Namun, proses evakuasi menghadapi hambatan besar. Khan menjelaskan bahwa banyak anak hanya diperbolehkan bepergian dengan satu pendamping. Ia menyoroti kasus seorang bibi yang harus memilih antara membawa kedua keponakannya atau tetap bersama bayinya yang masih menyusui, karena aturan saat ini tidak mengizinkan lebih dari satu pendamping.
Dokter-dokter yang bertemu dengan Guterres mendesak adanya mekanisme evakuasi medis yang terpusat dengan pedoman yang jelas. Thaer Ahmad, seorang dokter ruang gawat darurat dari Chicago, menyatakan bahwa meskipun ada kesepakatan gencatan senjata yang seharusnya mencakup mekanisme evakuasi medis, hingga kini belum ada kejelasan mengenai proses tersebut. Khan juga memperingatkan adanya kekhawatiran bahwa perlintasan Rafah dibuka hanya untuk keluar tanpa hak untuk kembali.
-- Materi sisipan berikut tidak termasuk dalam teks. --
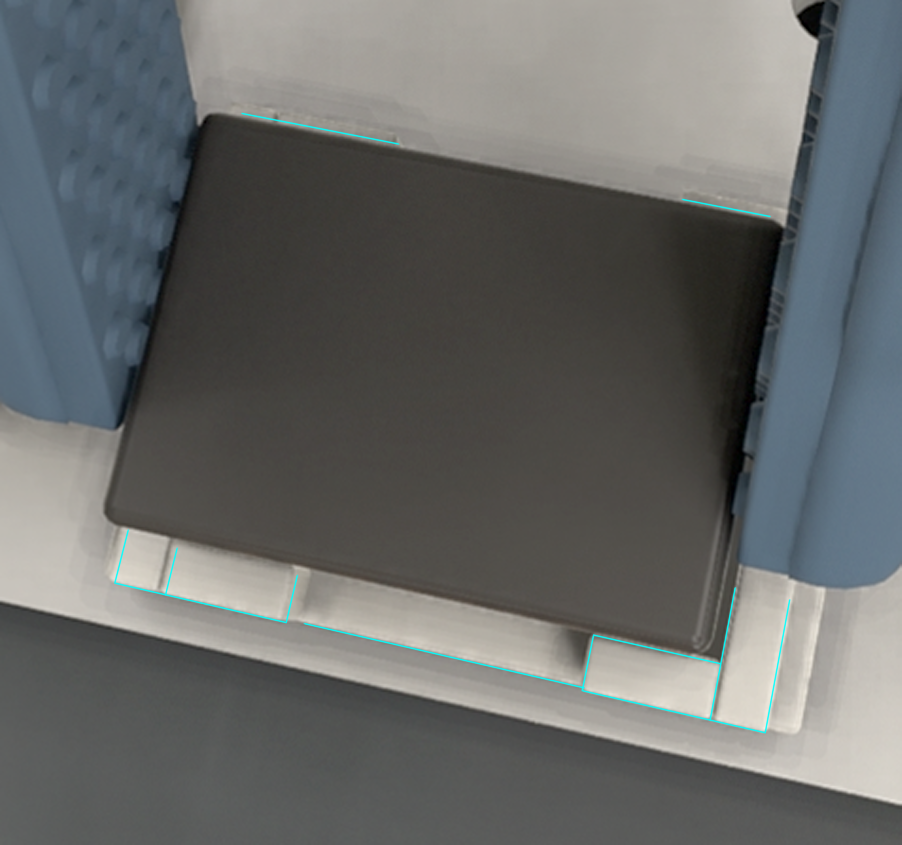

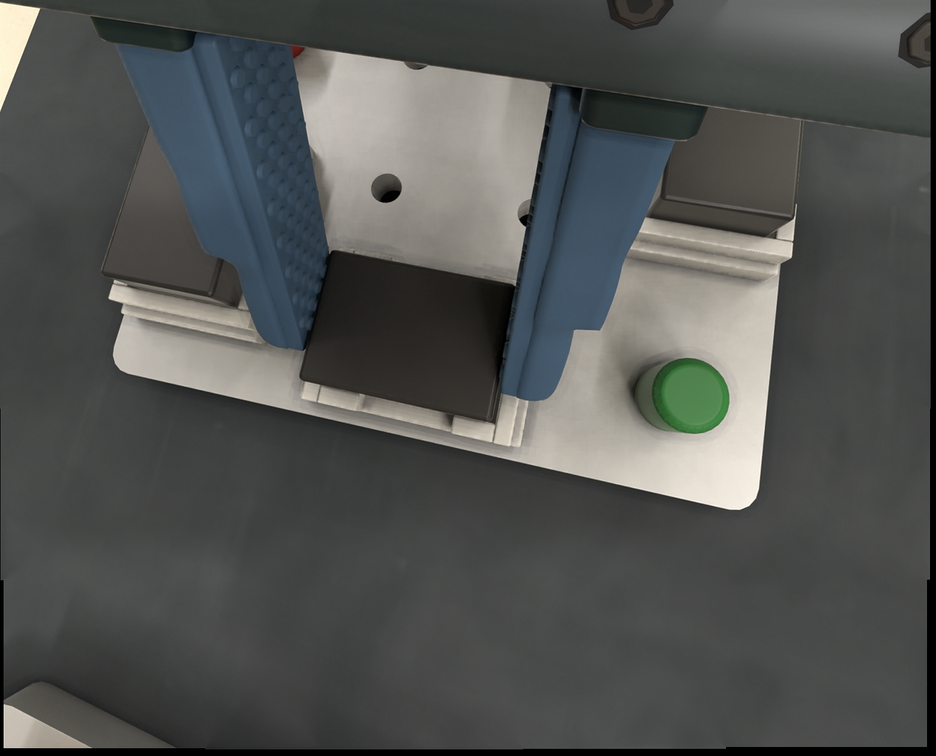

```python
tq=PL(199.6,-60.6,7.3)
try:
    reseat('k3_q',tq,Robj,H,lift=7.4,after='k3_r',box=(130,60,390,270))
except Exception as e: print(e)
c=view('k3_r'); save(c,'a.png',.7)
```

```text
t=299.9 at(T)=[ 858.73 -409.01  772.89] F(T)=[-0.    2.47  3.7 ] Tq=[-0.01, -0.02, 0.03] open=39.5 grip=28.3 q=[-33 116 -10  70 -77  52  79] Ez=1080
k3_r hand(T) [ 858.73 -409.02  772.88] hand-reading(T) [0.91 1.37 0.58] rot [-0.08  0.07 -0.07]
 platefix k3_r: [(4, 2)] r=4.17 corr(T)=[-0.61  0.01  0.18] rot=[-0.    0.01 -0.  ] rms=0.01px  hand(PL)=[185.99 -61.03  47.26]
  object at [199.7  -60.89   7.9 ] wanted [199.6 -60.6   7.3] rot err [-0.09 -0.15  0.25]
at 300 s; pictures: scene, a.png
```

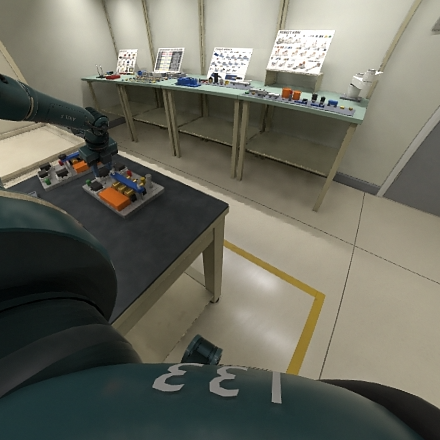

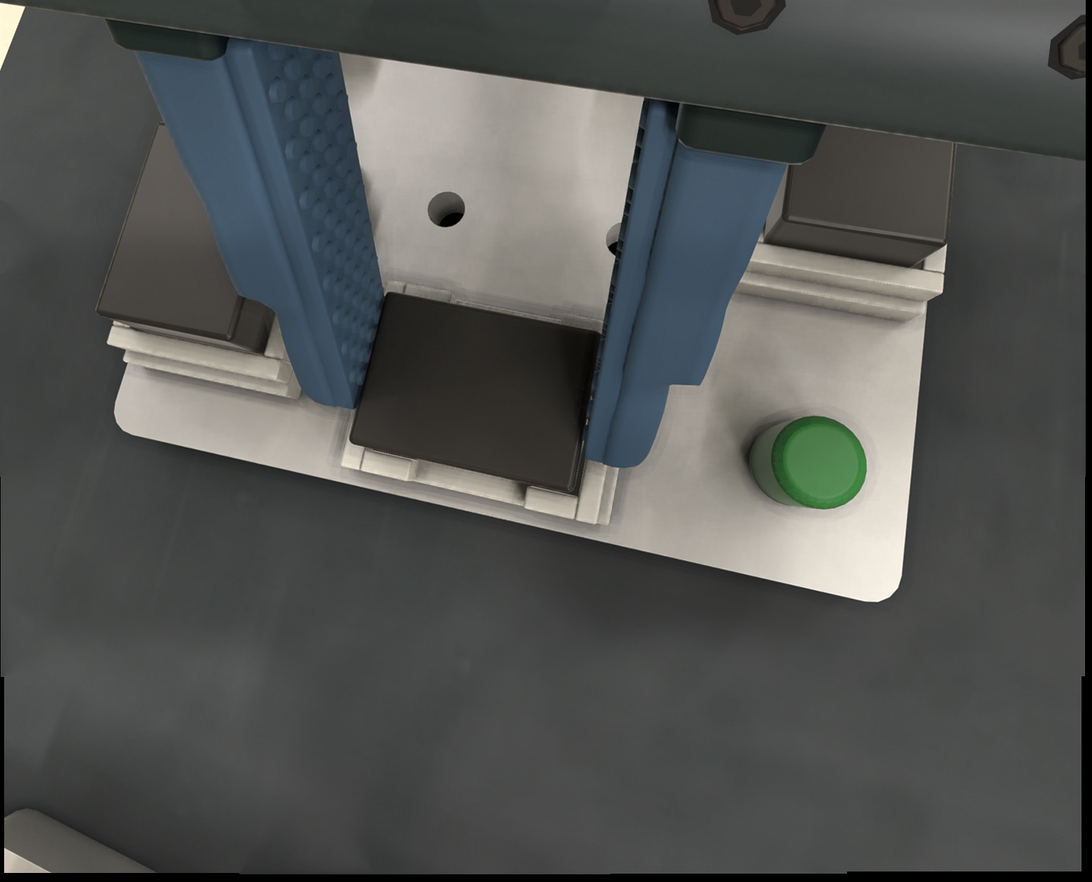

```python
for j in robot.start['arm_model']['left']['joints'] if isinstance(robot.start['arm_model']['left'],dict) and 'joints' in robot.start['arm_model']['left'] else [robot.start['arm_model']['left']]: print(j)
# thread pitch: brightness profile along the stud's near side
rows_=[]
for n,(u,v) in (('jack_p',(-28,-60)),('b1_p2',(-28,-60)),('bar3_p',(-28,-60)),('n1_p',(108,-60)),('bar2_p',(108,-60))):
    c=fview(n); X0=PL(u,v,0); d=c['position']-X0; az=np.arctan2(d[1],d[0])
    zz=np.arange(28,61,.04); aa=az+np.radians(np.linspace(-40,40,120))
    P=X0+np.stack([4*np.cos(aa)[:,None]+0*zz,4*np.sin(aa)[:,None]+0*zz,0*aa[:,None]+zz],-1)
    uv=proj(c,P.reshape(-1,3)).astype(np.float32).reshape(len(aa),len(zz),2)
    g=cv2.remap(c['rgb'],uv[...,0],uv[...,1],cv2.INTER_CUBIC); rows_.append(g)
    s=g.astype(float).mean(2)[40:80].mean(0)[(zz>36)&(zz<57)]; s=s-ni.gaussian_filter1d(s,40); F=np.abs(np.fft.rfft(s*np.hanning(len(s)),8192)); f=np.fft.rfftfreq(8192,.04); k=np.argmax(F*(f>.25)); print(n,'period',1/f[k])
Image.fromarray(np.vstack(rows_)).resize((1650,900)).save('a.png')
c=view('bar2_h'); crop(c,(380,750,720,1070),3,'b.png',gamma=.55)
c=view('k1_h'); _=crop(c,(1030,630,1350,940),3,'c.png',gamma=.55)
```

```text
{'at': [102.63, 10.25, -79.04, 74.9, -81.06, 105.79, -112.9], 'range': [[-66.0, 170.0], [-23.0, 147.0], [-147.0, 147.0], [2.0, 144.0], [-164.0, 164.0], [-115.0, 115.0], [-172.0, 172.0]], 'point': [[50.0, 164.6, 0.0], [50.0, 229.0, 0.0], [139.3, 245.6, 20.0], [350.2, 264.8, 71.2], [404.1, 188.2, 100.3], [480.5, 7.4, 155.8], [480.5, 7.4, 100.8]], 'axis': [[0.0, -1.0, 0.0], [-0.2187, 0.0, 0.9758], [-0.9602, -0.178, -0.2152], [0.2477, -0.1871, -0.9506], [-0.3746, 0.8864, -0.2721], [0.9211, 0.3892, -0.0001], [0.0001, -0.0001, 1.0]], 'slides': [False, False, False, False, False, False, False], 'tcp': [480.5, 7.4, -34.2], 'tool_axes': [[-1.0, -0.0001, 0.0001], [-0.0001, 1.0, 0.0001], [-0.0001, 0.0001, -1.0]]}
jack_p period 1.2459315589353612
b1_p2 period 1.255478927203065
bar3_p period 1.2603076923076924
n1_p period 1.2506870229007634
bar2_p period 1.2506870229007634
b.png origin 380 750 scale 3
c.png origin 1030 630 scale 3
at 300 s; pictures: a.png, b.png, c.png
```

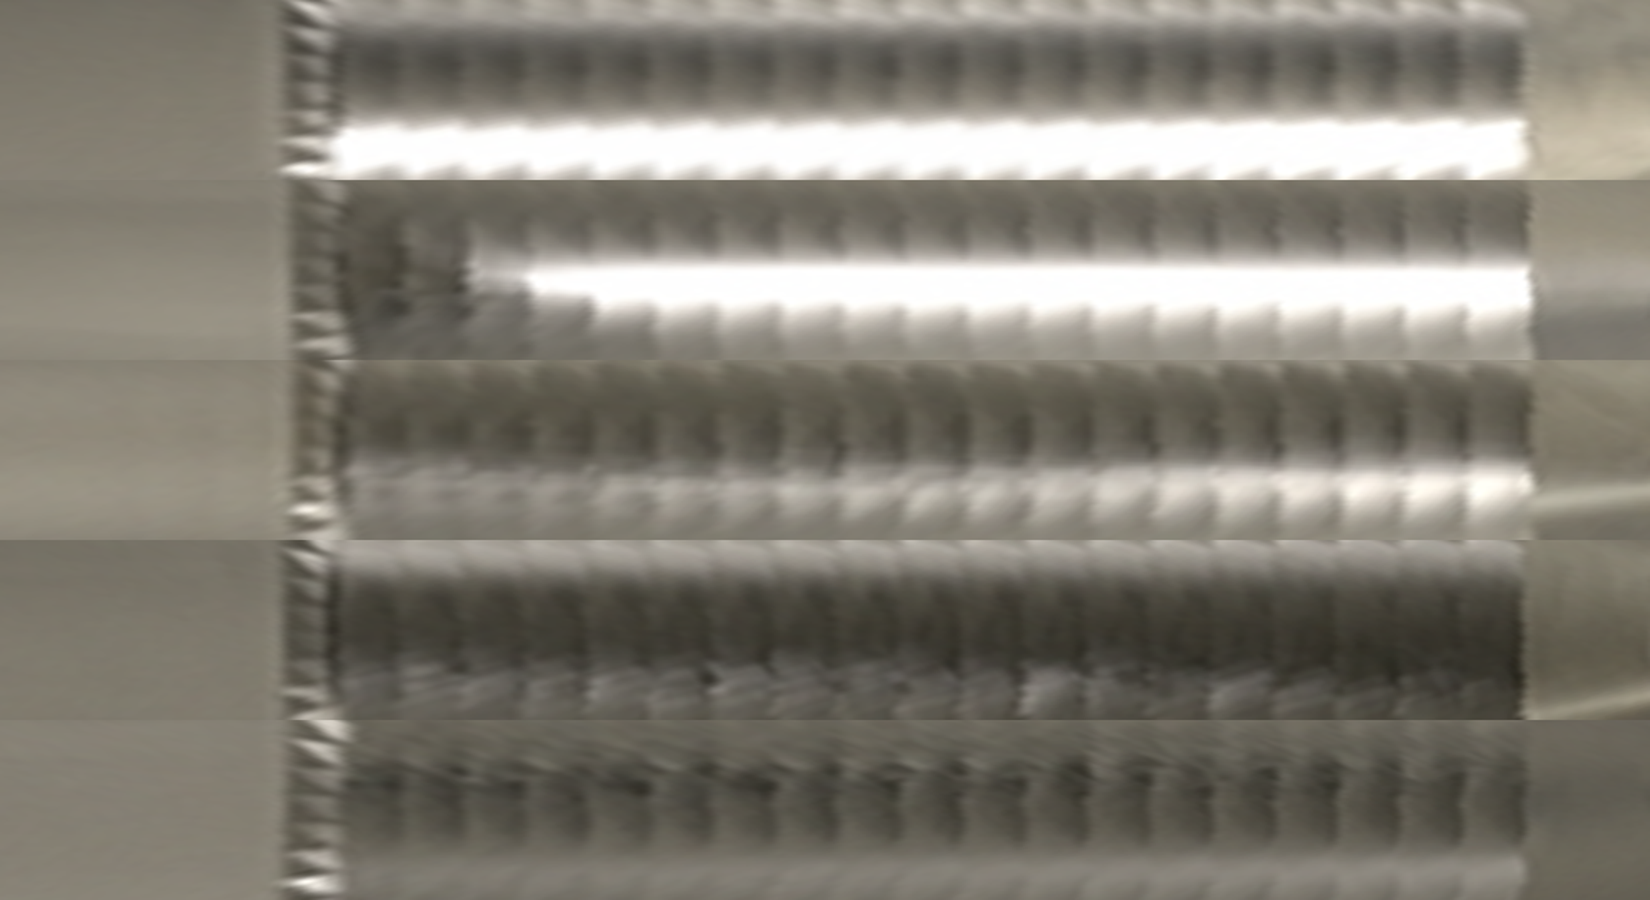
Dalam pertemuannya dengan para dokter, Guterres mengungkapkan keprihatinan mendalam atas kondisi anak-anak di Gaza. “Saya sangat tergerak oleh kesaksian para dokter yang telah bekerja di Gaza. Ada 2.500 anak yang harus segera dievakuasi dengan jaminan mereka dapat kembali ke keluarga dan komunitas mereka,” tulisnya dalam sebuah unggahan di platform X (sebelumnya Twitter).
Hingga saat ini, COGAT—lembaga pertahanan Israel yang berkoordinasi dengan Palestina—dan misi Israel untuk PBB belum memberikan tanggapan atas permintaan evakuasi yang disampaikan oleh Guterres dan para dokter. Sebelum gencatan senjata, Organisasi Kesehatan Dunia (WHO) melaporkan bahwa sejak agresi dimulai pada Oktober 2023, mereka telah membantu mengevakuasi 5.383 pasien, sebagian besar dievakuasi dalam tujuh bulan pertama sebelum penutupan perbatasan Rafah antara Mesir dan Gaza. Meskipun ada seruan mendesak dari komunitas internasional, hingga kini belum ada kepastian kapan dan bagaimana evakuasi medis bagi 2.500 anak Palestina ini akan dilaksanakan.
Sumber:
***
Kunjungi situs resmi Adara Relief International
Ikuti media sosial resmi Adara Relief di Facebook, Twitter, YouTube, dan Instagram untuk informasi terkini.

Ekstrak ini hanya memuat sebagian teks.